SIR JOHN ELIOT
Parliament was not only intimidated by Henry VIII. and Elizabeth, its membership was recruited by nominees of the Crown.[[49]] And then it is also to be borne in mind that both Henry and Elizabeth made a point of getting Parliament to do their will. They governed through Parliament, and ruled triumphantly, for it is only in the later years of Elizabeth that any discontent is heard. The Stuarts, far less tyrannical, came to grief just because they never understood the importance of Parliament in the eyes of Englishmen in the middle ranks, and attempted to rule while ignoring the House of Commons.
Elizabeth scolded her Parliaments, and more than once called the Speaker of the House of Commons to account. The business of Tudor Parliaments was to decree the proposals of the Crown. "Liberty of speech was granted in respect of the aye or no, but not that everybody should speak what he listed." Bacon declared, "the Queen hath both enlarging and restraining power; she may set at liberty things restrained by statute and may restrain things which be at liberty."
Yet Elizabeth raised no objection to the theory that Parliament was the sovereign power, for her authority controlled Parliament; and so we have Sir Thomas Smith writing in 1589 that "the most high and absolute power of the realm of England consisteth in the Parliament."
In his "Ecclesiastical Polity," Book I. (1592-3), Hooker argues that "Laws human, of what kind soever are available by consent," and that "laws they are not which public approbation hath not made so"; deciding explicitly that sovereignty rests ultimately in the people.
Victory of Parliament over the Stuarts
When he came to the throne in 1603, James I. was prepared to govern with all the Tudor absolutism, but he had neither Elizabeth's Ministers—Cecil excepted—nor her knowledge of the English mind. The English Parliament and the English people had put up with Elizabeth's headstrong, capricious rule, because it had been a strong rule, and the nation had obviously thriven under it.[[50]] But it was another matter altogether when James I. was king.
"By many steps the slavish Parliament of Henry VIII. grew into the murmuring Parliament of Queen Elizabeth, the mutinous Parliament of James I., and the rebellious Parliament of Charles I."

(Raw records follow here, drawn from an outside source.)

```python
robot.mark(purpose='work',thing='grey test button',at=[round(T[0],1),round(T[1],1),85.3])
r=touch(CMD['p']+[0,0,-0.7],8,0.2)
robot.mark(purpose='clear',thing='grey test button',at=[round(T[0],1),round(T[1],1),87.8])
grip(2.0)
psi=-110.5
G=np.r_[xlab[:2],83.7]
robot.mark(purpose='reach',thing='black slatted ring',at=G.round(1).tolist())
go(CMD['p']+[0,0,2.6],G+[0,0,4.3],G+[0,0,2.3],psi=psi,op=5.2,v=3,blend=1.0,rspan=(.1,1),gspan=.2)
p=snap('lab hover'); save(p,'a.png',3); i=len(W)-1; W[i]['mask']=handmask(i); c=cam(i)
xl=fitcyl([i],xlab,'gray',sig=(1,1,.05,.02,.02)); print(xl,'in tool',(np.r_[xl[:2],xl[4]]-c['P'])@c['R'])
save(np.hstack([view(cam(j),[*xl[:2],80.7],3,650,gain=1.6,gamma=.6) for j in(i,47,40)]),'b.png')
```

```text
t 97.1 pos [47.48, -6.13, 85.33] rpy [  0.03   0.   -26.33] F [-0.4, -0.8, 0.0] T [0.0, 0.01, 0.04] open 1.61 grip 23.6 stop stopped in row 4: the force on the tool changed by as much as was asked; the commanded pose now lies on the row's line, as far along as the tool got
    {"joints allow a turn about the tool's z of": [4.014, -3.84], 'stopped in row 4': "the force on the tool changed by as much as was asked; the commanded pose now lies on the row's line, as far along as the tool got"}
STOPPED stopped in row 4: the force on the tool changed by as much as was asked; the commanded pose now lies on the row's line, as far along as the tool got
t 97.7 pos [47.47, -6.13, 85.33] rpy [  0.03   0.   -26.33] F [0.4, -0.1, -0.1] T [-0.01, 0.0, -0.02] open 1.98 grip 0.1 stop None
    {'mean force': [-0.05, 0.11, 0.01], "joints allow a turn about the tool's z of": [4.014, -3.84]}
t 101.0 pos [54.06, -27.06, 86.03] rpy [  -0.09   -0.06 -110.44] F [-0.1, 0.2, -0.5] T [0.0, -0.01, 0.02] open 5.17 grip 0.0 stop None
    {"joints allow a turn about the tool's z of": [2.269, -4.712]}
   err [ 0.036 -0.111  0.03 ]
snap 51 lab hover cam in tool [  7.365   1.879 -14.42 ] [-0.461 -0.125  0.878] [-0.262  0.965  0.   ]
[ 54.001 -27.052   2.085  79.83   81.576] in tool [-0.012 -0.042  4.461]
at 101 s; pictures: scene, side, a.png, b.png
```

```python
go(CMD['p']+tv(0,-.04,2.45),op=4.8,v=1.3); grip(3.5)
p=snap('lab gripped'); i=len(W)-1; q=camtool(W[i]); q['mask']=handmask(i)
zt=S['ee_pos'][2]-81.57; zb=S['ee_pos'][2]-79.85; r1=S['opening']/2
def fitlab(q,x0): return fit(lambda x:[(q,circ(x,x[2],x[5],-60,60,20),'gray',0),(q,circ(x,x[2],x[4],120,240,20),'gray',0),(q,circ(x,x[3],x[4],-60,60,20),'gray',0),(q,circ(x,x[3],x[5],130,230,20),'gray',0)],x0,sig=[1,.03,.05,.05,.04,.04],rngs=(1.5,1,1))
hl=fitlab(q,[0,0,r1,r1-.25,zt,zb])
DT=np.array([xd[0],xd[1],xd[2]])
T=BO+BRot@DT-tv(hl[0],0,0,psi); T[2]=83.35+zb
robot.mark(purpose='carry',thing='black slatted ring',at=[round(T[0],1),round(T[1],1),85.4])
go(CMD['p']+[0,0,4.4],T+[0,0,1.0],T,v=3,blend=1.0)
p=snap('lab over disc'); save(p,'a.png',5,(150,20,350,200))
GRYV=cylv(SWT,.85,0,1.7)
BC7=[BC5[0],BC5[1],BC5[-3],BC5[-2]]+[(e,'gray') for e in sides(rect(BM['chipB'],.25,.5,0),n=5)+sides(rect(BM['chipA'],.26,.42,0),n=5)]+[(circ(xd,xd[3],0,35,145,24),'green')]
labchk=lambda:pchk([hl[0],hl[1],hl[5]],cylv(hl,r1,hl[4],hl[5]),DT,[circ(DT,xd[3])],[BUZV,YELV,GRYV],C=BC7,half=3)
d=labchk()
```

The twenty years of James I.'s reign saw the preaching up of the doctrine of the divine right of kings by the bishops of the Established Church, and the growing resolution of the Commons to revive their earlier rights and privileges. If the Stuarts were as unfortunate in their choice of Ministers as Elizabeth had been successful, the House of Commons was equally happy in the remarkable men who became its spokesmen and leaders. In the years that preceded the Civil War—1626-42—three men are conspicuous on the Parliamentary side: Eliot, Hampden, and Pym. All three were country gentlemen, of good estate, high principle, and religious convictions[[51]]—men of courage and resolution, and of blameless personal character. Eliot died in prison, in the cause of good government, in 1632; Hampden fell on Chalgrove Field in 1643.
As in earlier centuries the struggle in the seventeenth century between the King and the Commons turned mainly on the questions of taxation. (At the same time an additional cause of dispute can be found in the religious differences between Charles I. and the Parliamentarians. The latter were mainly Puritan, accepting the Protestantism of the Church of England, but hating Catholicism and the high-church views of Laud. The King was in full sympathy with high Anglicanism, and, like his father, willing to relax the penal laws against Catholics.)